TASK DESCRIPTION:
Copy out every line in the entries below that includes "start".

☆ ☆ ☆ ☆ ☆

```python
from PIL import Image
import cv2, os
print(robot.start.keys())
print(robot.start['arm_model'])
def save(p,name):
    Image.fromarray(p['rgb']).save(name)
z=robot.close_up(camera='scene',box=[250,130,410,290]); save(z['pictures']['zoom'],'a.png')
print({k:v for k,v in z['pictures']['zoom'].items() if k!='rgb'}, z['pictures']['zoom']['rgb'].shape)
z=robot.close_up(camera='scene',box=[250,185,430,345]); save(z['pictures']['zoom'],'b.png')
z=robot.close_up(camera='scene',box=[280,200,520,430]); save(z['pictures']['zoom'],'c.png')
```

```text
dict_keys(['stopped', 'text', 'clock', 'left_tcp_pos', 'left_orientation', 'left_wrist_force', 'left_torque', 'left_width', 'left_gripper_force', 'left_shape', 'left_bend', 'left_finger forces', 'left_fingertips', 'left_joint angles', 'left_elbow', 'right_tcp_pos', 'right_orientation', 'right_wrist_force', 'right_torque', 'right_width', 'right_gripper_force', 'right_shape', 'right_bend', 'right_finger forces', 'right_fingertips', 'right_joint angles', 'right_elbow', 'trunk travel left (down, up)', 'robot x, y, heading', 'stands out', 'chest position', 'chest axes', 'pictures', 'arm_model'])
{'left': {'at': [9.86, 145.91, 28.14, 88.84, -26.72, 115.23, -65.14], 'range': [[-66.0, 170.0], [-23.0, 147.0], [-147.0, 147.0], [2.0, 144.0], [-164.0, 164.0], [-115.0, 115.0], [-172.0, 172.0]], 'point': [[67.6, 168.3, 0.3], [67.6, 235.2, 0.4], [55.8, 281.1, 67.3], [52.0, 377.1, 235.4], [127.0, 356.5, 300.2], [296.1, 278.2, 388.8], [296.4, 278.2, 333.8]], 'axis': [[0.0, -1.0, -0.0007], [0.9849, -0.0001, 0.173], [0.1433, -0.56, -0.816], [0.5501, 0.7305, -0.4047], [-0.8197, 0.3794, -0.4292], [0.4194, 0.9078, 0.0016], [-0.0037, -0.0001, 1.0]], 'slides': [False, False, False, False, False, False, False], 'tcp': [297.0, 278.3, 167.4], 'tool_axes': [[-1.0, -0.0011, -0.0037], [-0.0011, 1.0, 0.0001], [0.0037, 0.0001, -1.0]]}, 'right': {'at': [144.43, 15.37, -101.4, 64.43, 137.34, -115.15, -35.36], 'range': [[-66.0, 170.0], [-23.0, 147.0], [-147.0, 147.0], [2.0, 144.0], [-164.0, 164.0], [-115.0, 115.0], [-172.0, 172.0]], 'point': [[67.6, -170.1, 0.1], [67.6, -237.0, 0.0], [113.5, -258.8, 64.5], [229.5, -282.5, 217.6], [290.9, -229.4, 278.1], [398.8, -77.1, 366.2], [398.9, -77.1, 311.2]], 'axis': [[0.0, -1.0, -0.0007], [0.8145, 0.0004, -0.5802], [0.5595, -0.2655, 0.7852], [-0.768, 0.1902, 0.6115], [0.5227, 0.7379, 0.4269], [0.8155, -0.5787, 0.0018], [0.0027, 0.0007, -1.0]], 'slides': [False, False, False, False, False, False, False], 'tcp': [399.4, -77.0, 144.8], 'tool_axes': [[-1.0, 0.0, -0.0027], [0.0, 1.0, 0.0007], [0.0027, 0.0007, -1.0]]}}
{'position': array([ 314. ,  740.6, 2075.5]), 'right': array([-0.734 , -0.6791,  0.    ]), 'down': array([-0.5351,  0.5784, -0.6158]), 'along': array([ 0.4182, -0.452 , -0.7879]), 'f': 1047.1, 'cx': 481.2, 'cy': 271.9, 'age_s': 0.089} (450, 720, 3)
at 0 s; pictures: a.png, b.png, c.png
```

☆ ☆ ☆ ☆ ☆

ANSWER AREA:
print(robot.start.keys())
print(robot.start['arm_model'])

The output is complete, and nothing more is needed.